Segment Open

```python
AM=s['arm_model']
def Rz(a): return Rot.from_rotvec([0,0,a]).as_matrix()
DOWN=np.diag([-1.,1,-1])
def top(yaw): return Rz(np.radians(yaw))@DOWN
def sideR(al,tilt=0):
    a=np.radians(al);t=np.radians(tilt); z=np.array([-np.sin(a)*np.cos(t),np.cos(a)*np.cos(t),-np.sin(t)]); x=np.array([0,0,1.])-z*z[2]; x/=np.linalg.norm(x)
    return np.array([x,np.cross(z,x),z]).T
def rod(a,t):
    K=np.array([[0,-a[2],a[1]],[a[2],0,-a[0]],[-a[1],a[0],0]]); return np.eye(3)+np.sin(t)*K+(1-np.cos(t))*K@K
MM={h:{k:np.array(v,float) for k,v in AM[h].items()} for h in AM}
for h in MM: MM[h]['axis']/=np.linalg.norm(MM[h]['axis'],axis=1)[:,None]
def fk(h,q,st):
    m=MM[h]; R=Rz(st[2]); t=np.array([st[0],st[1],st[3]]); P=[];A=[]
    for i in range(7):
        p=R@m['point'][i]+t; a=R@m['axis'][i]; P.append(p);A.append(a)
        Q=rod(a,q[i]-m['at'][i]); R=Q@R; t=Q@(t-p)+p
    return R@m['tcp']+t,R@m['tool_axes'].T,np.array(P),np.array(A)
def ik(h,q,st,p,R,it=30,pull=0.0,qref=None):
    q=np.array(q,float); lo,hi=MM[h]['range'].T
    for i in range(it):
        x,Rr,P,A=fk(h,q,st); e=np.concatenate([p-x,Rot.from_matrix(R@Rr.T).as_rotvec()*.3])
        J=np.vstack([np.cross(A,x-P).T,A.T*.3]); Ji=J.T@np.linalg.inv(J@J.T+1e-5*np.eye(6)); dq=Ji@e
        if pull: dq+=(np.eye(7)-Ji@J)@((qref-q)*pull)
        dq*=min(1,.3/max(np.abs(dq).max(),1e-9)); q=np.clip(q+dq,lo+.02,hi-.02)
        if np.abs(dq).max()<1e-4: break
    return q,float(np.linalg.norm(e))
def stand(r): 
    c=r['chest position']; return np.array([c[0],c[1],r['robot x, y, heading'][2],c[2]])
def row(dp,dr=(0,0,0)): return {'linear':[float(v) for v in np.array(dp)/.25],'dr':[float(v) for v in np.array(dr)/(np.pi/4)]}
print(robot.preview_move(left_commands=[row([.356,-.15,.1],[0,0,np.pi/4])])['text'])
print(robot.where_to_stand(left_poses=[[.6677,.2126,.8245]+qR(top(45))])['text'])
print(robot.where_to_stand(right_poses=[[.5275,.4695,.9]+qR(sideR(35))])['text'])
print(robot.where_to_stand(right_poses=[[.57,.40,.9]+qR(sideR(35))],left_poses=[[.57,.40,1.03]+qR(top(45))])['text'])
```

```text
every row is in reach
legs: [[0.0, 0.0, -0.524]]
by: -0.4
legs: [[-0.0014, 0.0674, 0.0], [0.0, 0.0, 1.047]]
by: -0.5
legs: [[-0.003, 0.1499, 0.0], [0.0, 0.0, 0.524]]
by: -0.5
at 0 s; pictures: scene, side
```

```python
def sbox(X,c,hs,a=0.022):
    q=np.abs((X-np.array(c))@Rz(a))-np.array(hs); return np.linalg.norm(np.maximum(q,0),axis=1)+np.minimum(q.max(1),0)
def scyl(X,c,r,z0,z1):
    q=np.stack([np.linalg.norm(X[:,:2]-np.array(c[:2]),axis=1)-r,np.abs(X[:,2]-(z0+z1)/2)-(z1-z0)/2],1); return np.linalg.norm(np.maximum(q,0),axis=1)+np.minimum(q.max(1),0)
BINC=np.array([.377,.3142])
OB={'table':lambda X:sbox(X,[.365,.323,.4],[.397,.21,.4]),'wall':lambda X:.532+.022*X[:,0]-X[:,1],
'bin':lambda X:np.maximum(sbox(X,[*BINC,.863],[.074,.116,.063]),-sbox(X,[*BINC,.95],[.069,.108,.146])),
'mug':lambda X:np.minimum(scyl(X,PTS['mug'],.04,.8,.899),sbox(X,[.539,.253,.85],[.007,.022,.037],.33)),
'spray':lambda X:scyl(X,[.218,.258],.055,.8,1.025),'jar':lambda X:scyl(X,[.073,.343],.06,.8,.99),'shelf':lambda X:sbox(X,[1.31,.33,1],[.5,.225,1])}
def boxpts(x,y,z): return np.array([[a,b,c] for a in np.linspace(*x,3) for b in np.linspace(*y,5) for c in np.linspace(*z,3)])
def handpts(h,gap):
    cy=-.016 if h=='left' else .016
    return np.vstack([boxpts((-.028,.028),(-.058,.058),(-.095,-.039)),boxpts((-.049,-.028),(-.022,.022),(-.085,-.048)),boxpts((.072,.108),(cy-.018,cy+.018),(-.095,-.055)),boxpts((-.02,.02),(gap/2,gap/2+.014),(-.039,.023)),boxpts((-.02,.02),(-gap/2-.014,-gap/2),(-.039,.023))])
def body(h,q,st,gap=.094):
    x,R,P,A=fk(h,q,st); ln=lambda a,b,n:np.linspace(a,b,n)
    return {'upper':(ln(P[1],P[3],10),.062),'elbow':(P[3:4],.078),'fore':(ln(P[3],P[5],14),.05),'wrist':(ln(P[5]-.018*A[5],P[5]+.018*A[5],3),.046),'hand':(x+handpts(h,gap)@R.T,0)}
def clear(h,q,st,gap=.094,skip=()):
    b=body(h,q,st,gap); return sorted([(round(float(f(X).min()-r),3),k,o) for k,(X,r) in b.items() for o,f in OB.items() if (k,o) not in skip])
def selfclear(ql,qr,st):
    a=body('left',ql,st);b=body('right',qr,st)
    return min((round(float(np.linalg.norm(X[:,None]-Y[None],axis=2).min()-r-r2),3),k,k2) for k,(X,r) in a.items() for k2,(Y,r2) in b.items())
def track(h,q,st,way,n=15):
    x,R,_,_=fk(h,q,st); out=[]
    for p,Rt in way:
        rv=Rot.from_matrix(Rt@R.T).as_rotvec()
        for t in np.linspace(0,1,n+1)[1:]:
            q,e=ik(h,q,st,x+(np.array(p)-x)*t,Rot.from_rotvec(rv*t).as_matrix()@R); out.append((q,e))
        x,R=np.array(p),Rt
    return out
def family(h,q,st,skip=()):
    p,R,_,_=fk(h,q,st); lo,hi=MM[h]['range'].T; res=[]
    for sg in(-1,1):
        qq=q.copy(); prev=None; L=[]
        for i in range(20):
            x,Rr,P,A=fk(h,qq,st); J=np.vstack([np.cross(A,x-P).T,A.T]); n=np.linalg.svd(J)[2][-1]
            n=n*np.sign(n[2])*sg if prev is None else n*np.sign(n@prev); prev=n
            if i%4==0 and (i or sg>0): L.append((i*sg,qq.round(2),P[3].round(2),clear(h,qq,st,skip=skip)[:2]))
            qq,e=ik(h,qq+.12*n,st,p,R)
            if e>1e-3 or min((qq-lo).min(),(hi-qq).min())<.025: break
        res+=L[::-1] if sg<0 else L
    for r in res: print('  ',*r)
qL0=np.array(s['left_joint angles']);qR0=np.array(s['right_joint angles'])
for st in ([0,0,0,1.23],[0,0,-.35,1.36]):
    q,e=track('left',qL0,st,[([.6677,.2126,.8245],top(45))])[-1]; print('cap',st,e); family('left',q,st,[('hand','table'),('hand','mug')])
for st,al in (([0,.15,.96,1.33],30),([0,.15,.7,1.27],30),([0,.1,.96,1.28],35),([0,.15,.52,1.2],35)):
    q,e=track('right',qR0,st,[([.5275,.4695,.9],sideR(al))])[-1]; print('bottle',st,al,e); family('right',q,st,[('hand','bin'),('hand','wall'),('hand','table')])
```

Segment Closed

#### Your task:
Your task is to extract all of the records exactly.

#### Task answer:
```python
AM=s['arm_model']
def Rz(a): return Rot.from_rotvec([0,0,a]).as_matrix()
DOWN=np.diag([-1.,1,-1])
def top(yaw): return Rz(np.radians(yaw))@DOWN
def sideR(al,tilt=0):
    a=np.radians(al);t=np.radians(tilt); z=np.array([-np.sin(a)*np.cos(t),np.cos(a)*np.cos(t),-np.sin(t)]); x=np.array([0,0,1.])-z*z[2]; x/=np.linalg.norm(x)
    return np.array([x,np.cross(z,x),z]).T
def rod(a,t):
    K=np.array([[0,-a[2],a[1]],[a[2],0,-a[0]],[-a[1],a[0],0]]); return np.eye(3)+np.sin(t)*K+(1-np.cos(t))*K@K
MM={h:{k:np.array(v,float) for k,v in AM[h].items()} for h in AM}
for h in MM: MM[h]['axis']/=np.linalg.norm(MM[h]['axis'],axis=1)[:,None]
def fk(h,q,st):
    m=MM[h]; R=Rz(st[2]); t=np.array([st[0],st[1],st[3]]); P=[];A=[]
    for i in range(7):
        p=R@m['point'][i]+t; a=R@m['axis'][i]; P.append(p);A.append(a)
        Q=rod(a,q[i]-m['at'][i]); R=Q@R; t=Q@(t-p)+p
    return R@m['tcp']+t,R@m['tool_axes'].T,np.array(P),np.array(A)
def ik(h,q,st,p,R,it=30,pull=0.0,qref=None):
    q=np.array(q,float); lo,hi=MM[h]['range'].T
    for i in range(it):
        x,Rr,P,A=fk(h,q,st); e=np.concatenate([p-x,Rot.from_matrix(R@Rr.T).as_rotvec()*.3])
        J=np.vstack([np.cross(A,x-P).T,A.T*.3]); Ji=J.T@np.linalg.inv(J@J.T+1e-5*np.eye(6)); dq=Ji@e
        if pull: dq+=(np.eye(7)-Ji@J)@((qref-q)*pull)
        dq*=min(1,.3/max(np.abs(dq).max(),1e-9)); q=np.clip(q+dq,lo+.02,hi-.02)
        if np.abs(dq).max()<1e-4: break
    return q,float(np.linalg.norm(e))
def stand(r): 
    c=r['chest position']; return np.array([c[0],c[1],r['robot x, y, heading'][2],c[2]])
def row(dp,dr=(0,0,0)): return {'linear':[float(v) for v in np.array(dp)/.25],'dr':[float(v) for v in np.array(dr)/(np.pi/4)]}
print(robot.preview_move(left_commands=[row([.356,-.15,.1],[0,0,np.pi/4])])['text'])
print(robot.where_to_stand(left_poses=[[.6677,.2126,.8245]+qR(top(45))])['text'])
print(robot.where_to_stand(right_poses=[[.5275,.4695,.9]+qR(sideR(35))])['text'])
print(robot.where_to_stand(right_poses=[[.57,.40,.9]+qR(sideR(35))],left_poses=[[.57,.40,1.03]+qR(top(45))])['text'])
```

```text
every row is in reach
legs: [[0.0, 0.0, -0.524]]
by: -0.4
legs: [[-0.0014, 0.0674, 0.0], [0.0, 0.0, 1.047]]
by: -0.5
legs: [[-0.003, 0.1499, 0.0], [0.0, 0.0, 0.524]]
by: -0.5
at 0 s; pictures: scene, side
```

```python
def sbox(X,c,hs,a=0.022):
    q=np.abs((X-np.array(c))@Rz(a))-np.array(hs); return np.linalg.norm(np.maximum(q,0),axis=1)+np.minimum(q.max(1),0)
def scyl(X,c,r,z0,z1):
    q=np.stack([np.linalg.norm(X[:,:2]-np.array(c[:2]),axis=1)-r,np.abs(X[:,2]-(z0+z1)/2)-(z1-z0)/2],1); return np.linalg.norm(np.maximum(q,0),axis=1)+np.minimum(q.max(1),0)
BINC=np.array([.377,.3142])
OB={'table':lambda X:sbox(X,[.365,.323,.4],[.397,.21,.4]),'wall':lambda X:.532+.022*X[:,0]-X[:,1],
'bin':lambda X:np.maximum(sbox(X,[*BINC,.863],[.074,.116,.063]),-sbox(X,[*BINC,.95],[.069,.108,.146])),
'mug':lambda X:np.minimum(scyl(X,PTS['mug'],.04,.8,.899),sbox(X,[.539,.253,.85],[.007,.022,.037],.33)),
'spray':lambda X:scyl(X,[.218,.258],.055,.8,1.025),'jar':lambda X:scyl(X,[.073,.343],.06,.8,.99),'shelf':lambda X:sbox(X,[1.31,.33,1],[.5,.225,1])}
def boxpts(x,y,z): return np.array([[a,b,c] for a in np.linspace(*x,3) for b in np.linspace(*y,5) for c in np.linspace(*z,3)])
def handpts(h,gap):
    cy=-.016 if h=='left' else .016
    return np.vstack([boxpts((-.028,.028),(-.058,.058),(-.095,-.039)),boxpts((-.049,-.028),(-.022,.022),(-.085,-.048)),boxpts((.072,.108),(cy-.018,cy+.018),(-.095,-.055)),boxpts((-.02,.02),(gap/2,gap/2+.014),(-.039,.023)),boxpts((-.02,.02),(-gap/2-.014,-gap/2),(-.039,.023))])
def body(h,q,st,gap=.094):
    x,R,P,A=fk(h,q,st); ln=lambda a,b,n:np.linspace(a,b,n)
    return {'upper':(ln(P[1],P[3],10),.062),'elbow':(P[3:4],.078),'fore':(ln(P[3],P[5],14),.05),'wrist':(ln(P[5]-.018*A[5],P[5]+.018*A[5],3),.046),'hand':(x+handpts(h,gap)@R.T,0)}
def clear(h,q,st,gap=.094,skip=()):
    b=body(h,q,st,gap); return sorted([(round(float(f(X).min()-r),3),k,o) for k,(X,r) in b.items() for o,f in OB.items() if (k,o) not in skip])
def selfclear(ql,qr,st):
    a=body('left',ql,st);b=body('right',qr,st)
    return min((round(float(np.linalg.norm(X[:,None]-Y[None],axis=2).min()-r-r2),3),k,k2) for k,(X,r) in a.items() for k2,(Y,r2) in b.items())
def track(h,q,st,way,n=15):
    x,R,_,_=fk(h,q,st); out=[]
    for p,Rt in way:
        rv=Rot.from_matrix(Rt@R.T).as_rotvec()
        for t in np.linspace(0,1,n+1)[1:]:
            q,e=ik(h,q,st,x+(np.array(p)-x)*t,Rot.from_rotvec(rv*t).as_matrix()@R); out.append((q,e))
        x,R=np.array(p),Rt
    return out
def family(h,q,st,skip=()):
    p,R,_,_=fk(h,q,st); lo,hi=MM[h]['range'].T; res=[]
    for sg in(-1,1):
        qq=q.copy(); prev=None; L=[]
        for i in range(20):
            x,Rr,P,A=fk(h,qq,st); J=np.vstack([np.cross(A,x-P).T,A.T]); n=np.linalg.svd(J)[2][-1]
            n=n*np.sign(n[2])*sg if prev is None else n*np.sign(n@prev); prev=n
            if i%4==0 and (i or sg>0): L.append((i*sg,qq.round(2),P[3].round(2),clear(h,qq,st,skip=skip)[:2]))
            qq,e=ik(h,qq+.12*n,st,p,R)
            if e>1e-3 or min((qq-lo).min(),(hi-qq).min())<.025: break
        res+=L[::-1] if sg<0 else L
    for r in res: print('  ',*r)
qL0=np.array(s['left_joint angles']);qR0=np.array(s['right_joint angles'])
for st in ([0,0,0,1.23],[0,0,-.35,1.36]):
    q,e=track('left',qL0,st,[([.6677,.2126,.8245],top(45))])[-1]; print('cap',st,e); family('left',q,st,[('hand','table'),('hand','mug')])
for st,al in (([0,.15,.96,1.33],30),([0,.15,.7,1.27],30),([0,.1,.96,1.28],35),([0,.15,.52,1.2],35)):
    q,e=track('right',qR0,st,[([.5275,.4695,.9],sideR(al))])[-1]; print('bottle',st,al,e); family('right',q,st,[('hand','bin'),('hand','wall'),('hand','table')])
```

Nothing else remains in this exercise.